E il personale Covid? “Per ora nessuno lo ha visto – risponde Giorgio, quarto anno al liceo Augusto di Roma –. Sembrano tanto somigliare ai navigator di qualche tempo fa... Il problema è anche che alcuni ruoli fondamentali per la ripartenza, come quello del responsabile Covid negli istituti, in pratica vengono ricoperti da qualcuno del personale Ata, o da qualche professore di buona volontà. Ma loro devono già occuparsi di molte altre cose in questo periodo”. Lo accompagna il suo amico Leone, anche lui con le idee piuttosto chiare: “Se con il Recovery Fund ci sono veramente dei soldi da spendere, bisogna cominciare subito dal’edilizia scolastica, e potenziando i mezzi di trasporto, soprattutto nei luoghi di periferia, ma anche in città per limitare il rischio di contagio per noi studenti”.

La pioggia ora scende fitta, ma la manifestazione prende il via puntualmente; le voci prendono corpo, intervallati da spazi musicali.

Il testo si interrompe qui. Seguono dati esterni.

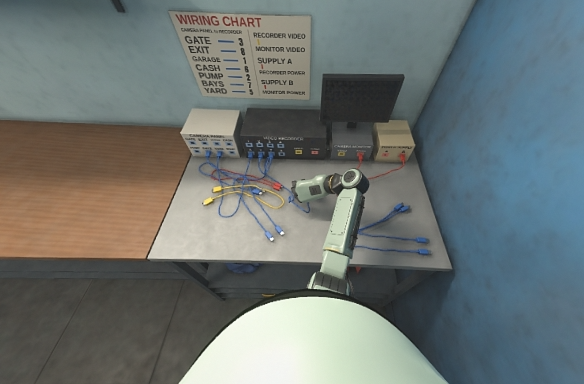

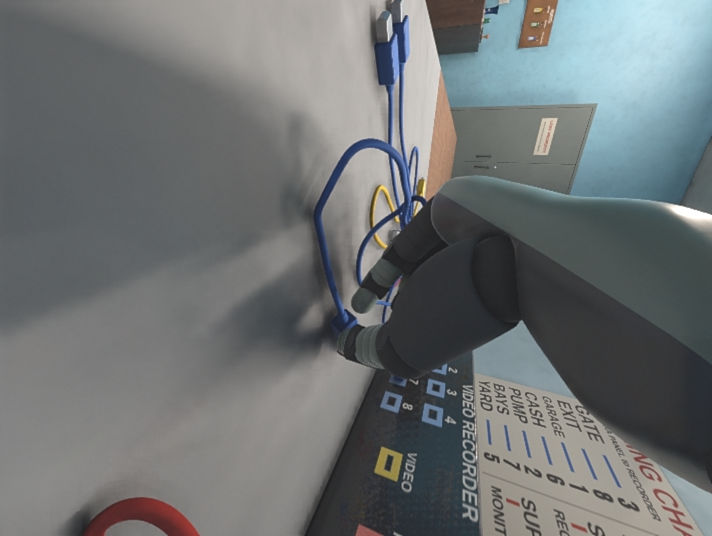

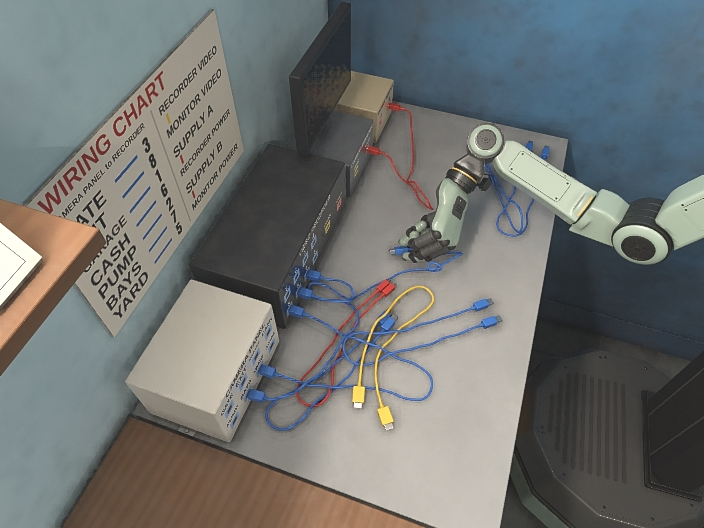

Tra le prime a prendere la parola Anita Pellaggi, del coordinamento nazionale  precari della scuola, che ricorda come non si possa programmare una didattica adeguata con continui cambi di docenti, e che i precari non possono continuare a essere utilizzati come materiale usa e getta, né a vivere nei tribunali, passando da un ricorso all’altro, mentre non si è pensato di sfruttare l’esperienza di chi già da anni insegna in classe, guadagnandosi il diritto al lavoro sul campo, giorno dopo giorno, in luogo di concorsi falliti ancor prima di cominciare.

Le definizioni che tornano con maggior frequenza parlano di una scuola a metà, di aperture dimezzate, di tempo pieno rinviato, di una didattica mista che c’è chi vorrebbe sfruttare ad libitum, invece di considerarla un’emergenza da limitare il più possibile. Intanto i divari aumentano, quelli tra Nord e Sud e quelli tra plessi di serie A e serie B, con inevitabili conseguenze in merito al diritto per una scuola aperta a tutti e con le stesse opportunità, come Costituzione insegna. La realtà, invece, insiste nel ricordarci che siamo gli ultimi in Europa per investimenti e ricerca, e tra i primi per abbandono scolastico: in un Paese con la nostra storia e tradizione, culturale e pedagogica, sono numeri non più accettabili.

Mentre gli Assalti Frontali chiudono il pomeriggio, un gruppo di studenti si dirige verso il metrò, e incrociando ignari passanti urlano il loro disagio, “siamo il futuro senza futuro”, suscitando il rimorso di qualche capello ormai grigio.  Eppure, dopo tanta pioggia, è tornato a splendere il sole. Che sia di buon auspicio.